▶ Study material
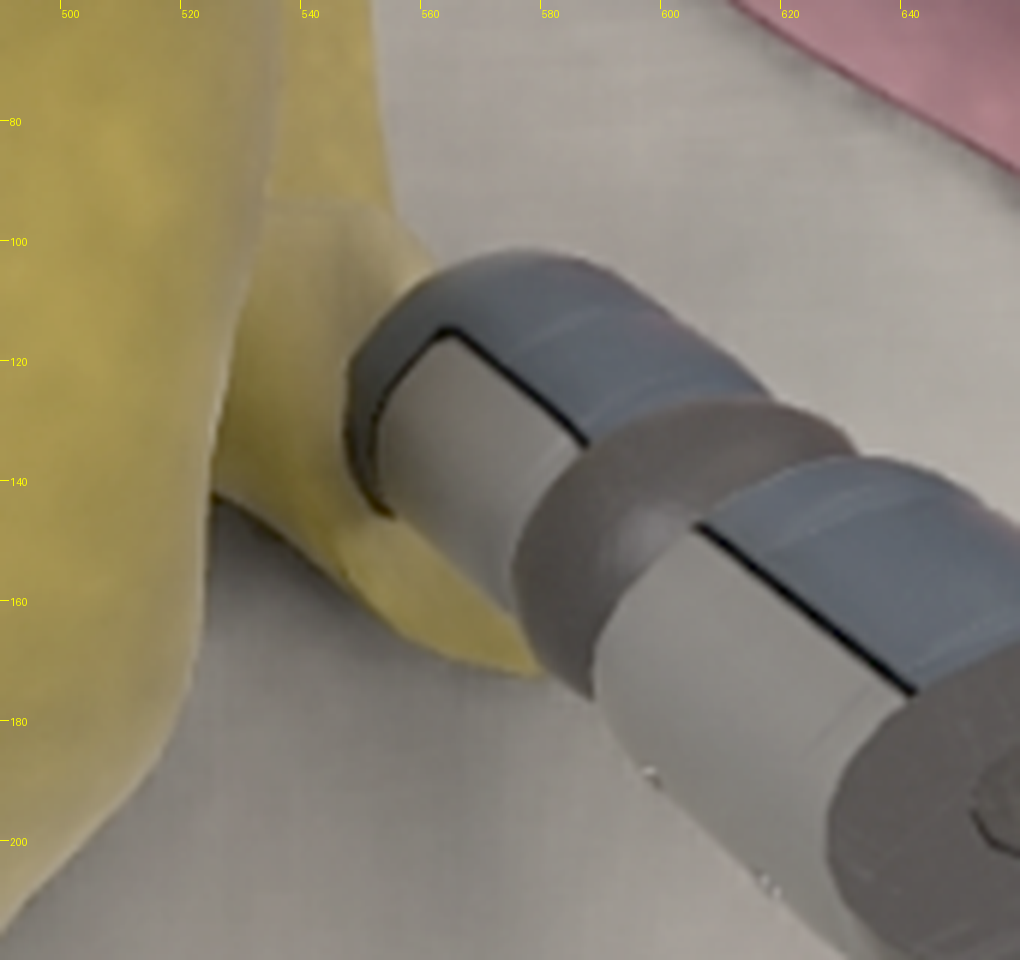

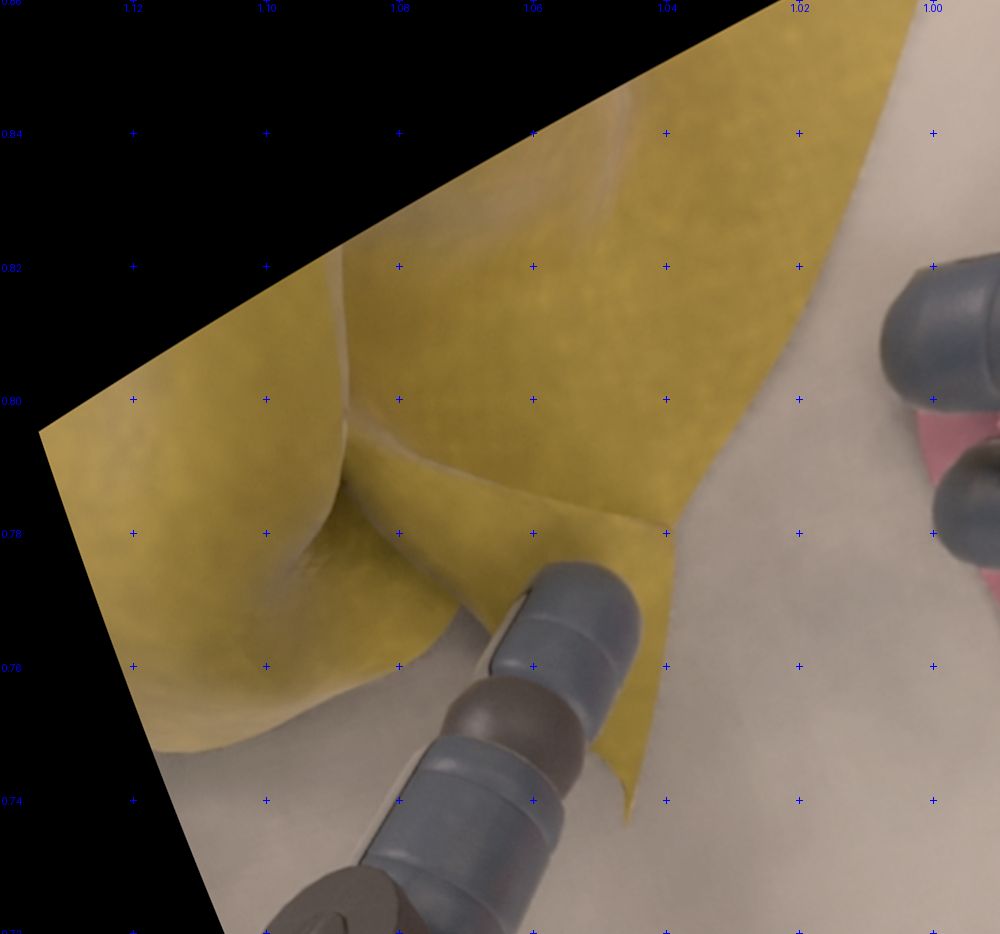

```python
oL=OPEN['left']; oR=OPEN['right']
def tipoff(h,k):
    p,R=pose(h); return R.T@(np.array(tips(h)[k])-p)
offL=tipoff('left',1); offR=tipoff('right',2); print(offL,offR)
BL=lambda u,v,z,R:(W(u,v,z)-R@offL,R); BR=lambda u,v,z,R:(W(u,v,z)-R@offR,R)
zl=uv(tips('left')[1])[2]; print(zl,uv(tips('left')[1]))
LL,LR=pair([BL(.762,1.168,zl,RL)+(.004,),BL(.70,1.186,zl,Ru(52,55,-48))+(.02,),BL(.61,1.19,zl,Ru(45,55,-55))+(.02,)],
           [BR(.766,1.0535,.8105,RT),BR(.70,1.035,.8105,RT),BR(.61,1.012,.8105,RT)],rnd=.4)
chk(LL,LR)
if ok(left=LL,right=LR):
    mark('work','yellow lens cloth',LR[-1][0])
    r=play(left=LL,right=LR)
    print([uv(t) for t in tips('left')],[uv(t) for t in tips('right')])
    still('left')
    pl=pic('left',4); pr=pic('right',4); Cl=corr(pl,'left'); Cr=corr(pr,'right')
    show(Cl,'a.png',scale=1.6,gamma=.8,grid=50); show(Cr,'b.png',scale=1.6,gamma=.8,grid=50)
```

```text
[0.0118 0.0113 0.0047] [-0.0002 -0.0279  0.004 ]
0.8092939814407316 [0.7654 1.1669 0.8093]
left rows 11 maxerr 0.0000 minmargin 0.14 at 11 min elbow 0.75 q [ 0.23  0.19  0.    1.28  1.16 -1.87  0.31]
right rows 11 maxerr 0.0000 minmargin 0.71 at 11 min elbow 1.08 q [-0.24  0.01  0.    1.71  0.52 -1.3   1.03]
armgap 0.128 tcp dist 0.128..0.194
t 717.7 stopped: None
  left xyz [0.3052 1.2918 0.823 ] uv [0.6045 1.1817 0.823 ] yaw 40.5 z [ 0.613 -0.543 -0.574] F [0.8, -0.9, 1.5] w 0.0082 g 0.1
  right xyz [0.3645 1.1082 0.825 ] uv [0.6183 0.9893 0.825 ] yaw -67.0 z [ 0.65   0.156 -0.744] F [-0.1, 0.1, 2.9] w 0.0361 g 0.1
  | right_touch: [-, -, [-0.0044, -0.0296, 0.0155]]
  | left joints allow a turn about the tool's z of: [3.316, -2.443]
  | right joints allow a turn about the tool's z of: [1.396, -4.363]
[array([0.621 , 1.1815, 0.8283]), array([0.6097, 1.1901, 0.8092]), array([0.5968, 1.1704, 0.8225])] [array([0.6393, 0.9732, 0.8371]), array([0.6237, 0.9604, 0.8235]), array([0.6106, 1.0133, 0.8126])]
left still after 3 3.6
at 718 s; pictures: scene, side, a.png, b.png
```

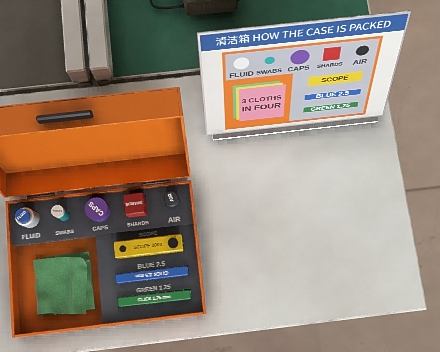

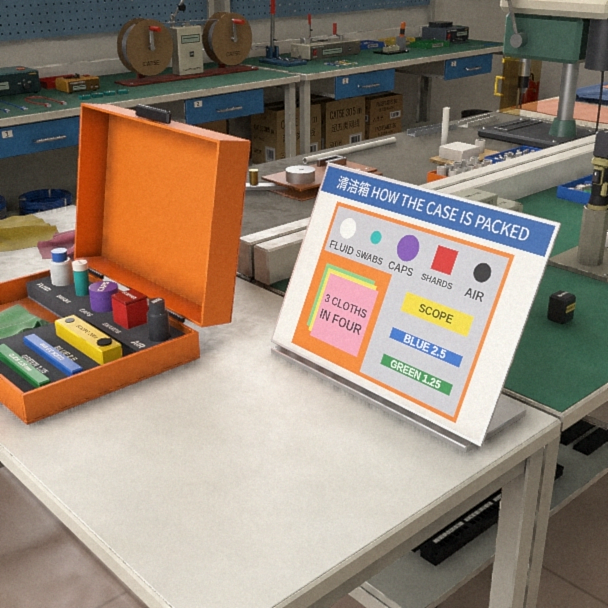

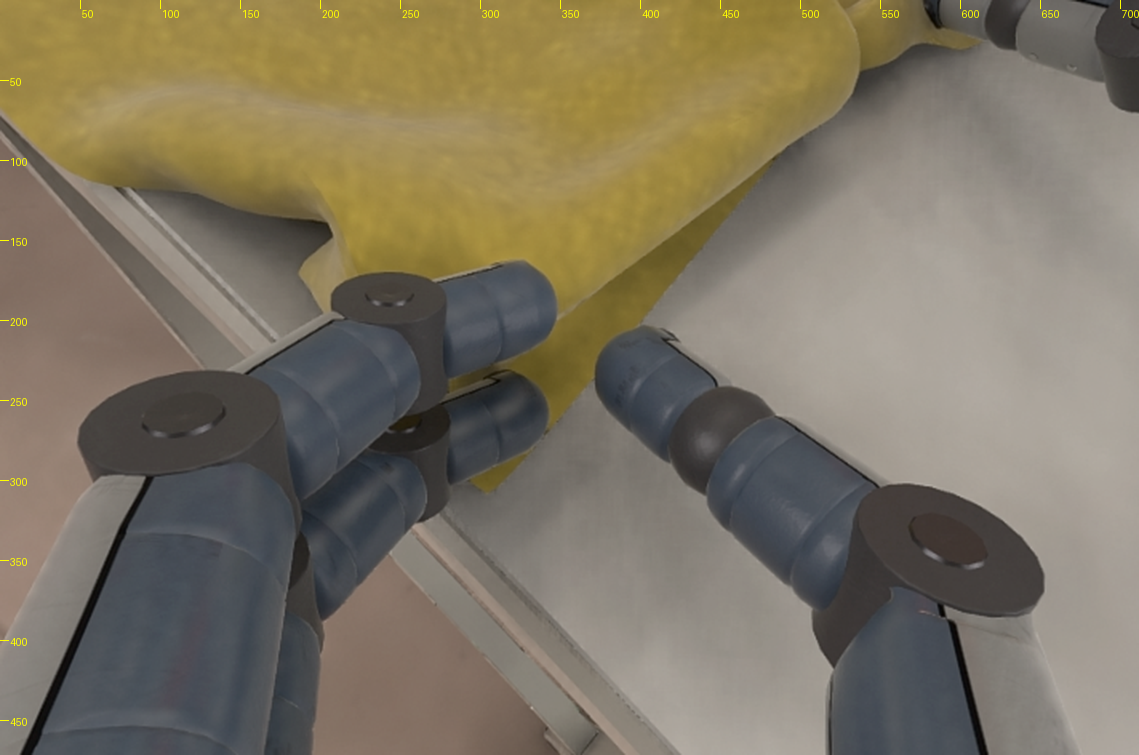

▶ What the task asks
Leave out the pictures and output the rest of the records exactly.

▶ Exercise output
```python
oL=OPEN['left']; oR=OPEN['right']
def tipoff(h,k):
    p,R=pose(h); return R.T@(np.array(tips(h)[k])-p)
offL=tipoff('left',1); offR=tipoff('right',2); print(offL,offR)
BL=lambda u,v,z,R:(W(u,v,z)-R@offL,R); BR=lambda u,v,z,R:(W(u,v,z)-R@offR,R)
zl=uv(tips('left')[1])[2]; print(zl,uv(tips('left')[1]))
LL,LR=pair([BL(.762,1.168,zl,RL)+(.004,),BL(.70,1.186,zl,Ru(52,55,-48))+(.02,),BL(.61,1.19,zl,Ru(45,55,-55))+(.02,)],
           [BR(.766,1.0535,.8105,RT),BR(.70,1.035,.8105,RT),BR(.61,1.012,.8105,RT)],rnd=.4)
chk(LL,LR)
if ok(left=LL,right=LR):
    mark('work','yellow lens cloth',LR[-1][0])
    r=play(left=LL,right=LR)
    print([uv(t) for t in tips('left')],[uv(t) for t in tips('right')])
    still('left')
    pl=pic('left',4); pr=pic('right',4); Cl=corr(pl,'left'); Cr=corr(pr,'right')
    show(Cl,'a.png',scale=1.6,gamma=.8,grid=50); show(Cr,'b.png',scale=1.6,gamma=.8,grid=50)
```

```text
[0.0118 0.0113 0.0047] [-0.0002 -0.0279  0.004 ]
0.8092939814407316 [0.7654 1.1669 0.8093]
left rows 11 maxerr 0.0000 minmargin 0.14 at 11 min elbow 0.75 q [ 0.23  0.19  0.    1.28  1.16 -1.87  0.31]
right rows 11 maxerr 0.0000 minmargin 0.71 at 11 min elbow 1.08 q [-0.24  0.01  0.    1.71  0.52 -1.3   1.03]
armgap 0.128 tcp dist 0.128..0.194
t 717.7 stopped: None
  left xyz [0.3052 1.2918 0.823 ] uv [0.6045 1.1817 0.823 ] yaw 40.5 z [ 0.613 -0.543 -0.574] F [0.8, -0.9, 1.5] w 0.0082 g 0.1
  right xyz [0.3645 1.1082 0.825 ] uv [0.6183 0.9893 0.825 ] yaw -67.0 z [ 0.65   0.156 -0.744] F [-0.1, 0.1, 2.9] w 0.0361 g 0.1
  | right_touch: [-, -, [-0.0044, -0.0296, 0.0155]]
  | left joints allow a turn about the tool's z of: [3.316, -2.443]
  | right joints allow a turn about the tool's z of: [1.396, -4.363]
[array([0.621 , 1.1815, 0.8283]), array([0.6097, 1.1901, 0.8092]), array([0.5968, 1.1704, 0.8225])] [array([0.6393, 0.9732, 0.8371]), array([0.6237, 0.9604, 0.8235]), array([0.6106, 1.0133, 0.8126])]
left still after 3 3.6
at 718 s; pictures: scene, side, a.png, b.png
```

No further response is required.